最初に書いた通り、フェルミ推定は論理的思考法の一種です。誤解を恐れずに言えば、結果はどうでもいいんです。全くわからない問題に対して、論理で道筋を立てることができる。それが重要なんです。

ネットビジネスにおけるフェルミ推定の使い方

ネットビジネスでは、全く未知の領域に自ら足を踏み入れなければならないときがあります。例えば、新しくアフィリエイト用のブログを立ち上げるときなんかがそうですね。
ブログを立ち上げたのは良いが、どれくらいの収益が見込めるのか全くわからない……では話になりません。

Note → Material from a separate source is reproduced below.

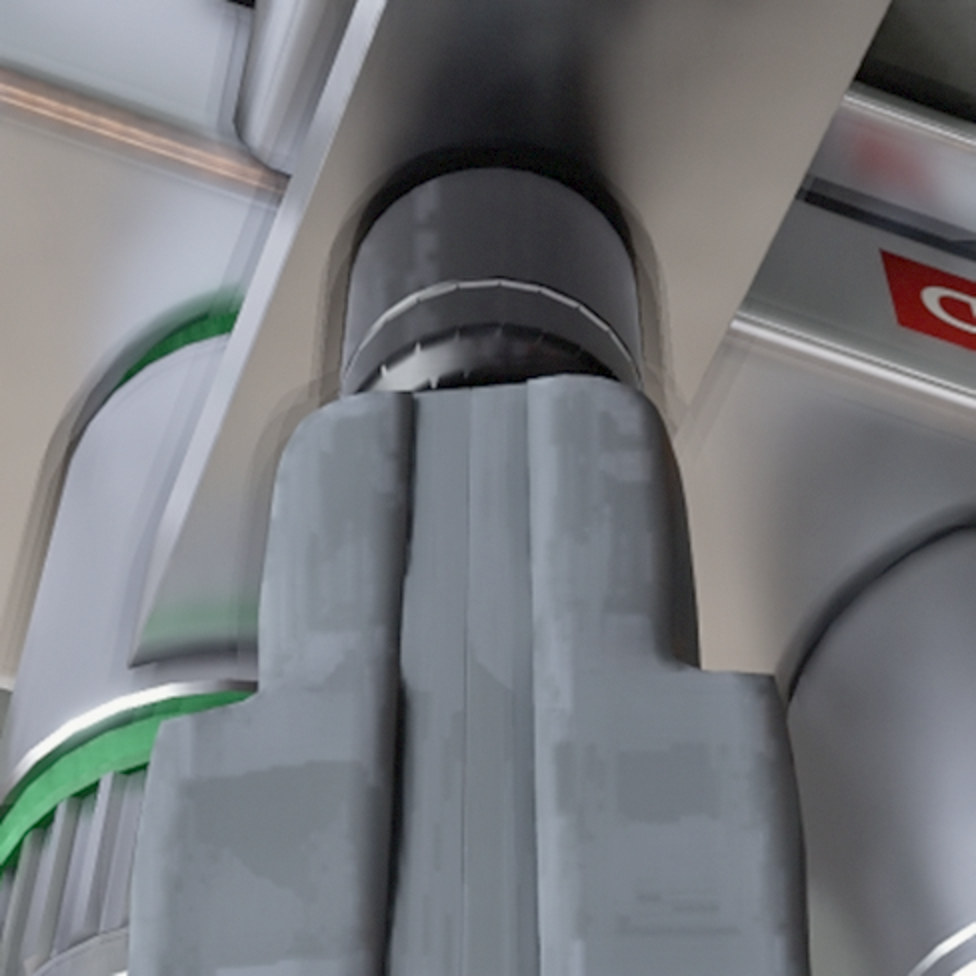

このジャンルの総アクセス数は〇〇件だから、自分のブログへのアクセス数は全体の〇割として、その中から商材の購入に繋がるのは自分のコピーライティングスキルなら〇〇%だから、収益は月〇〇万円になるだろう。
このように考えてから行動するわけです。
全く何もわからないより、概算でも具体的な数字が分かってるほうが安心して取り組めると思いませんか?
この筋道を立てるために、論理的思考が必要なんです。
ネットビジネスをやるなら、論理的思考ができることは絶対に損になりません。そんなに難しいものでもないですが、ある程度練習して慣れないとサッと計算するのは難しいと思います。ネット上にもフェルミ推定の問題はたくさんありますし、問題集のような書籍もあります。これらを使ってサッと計算できるようになっておきましょう。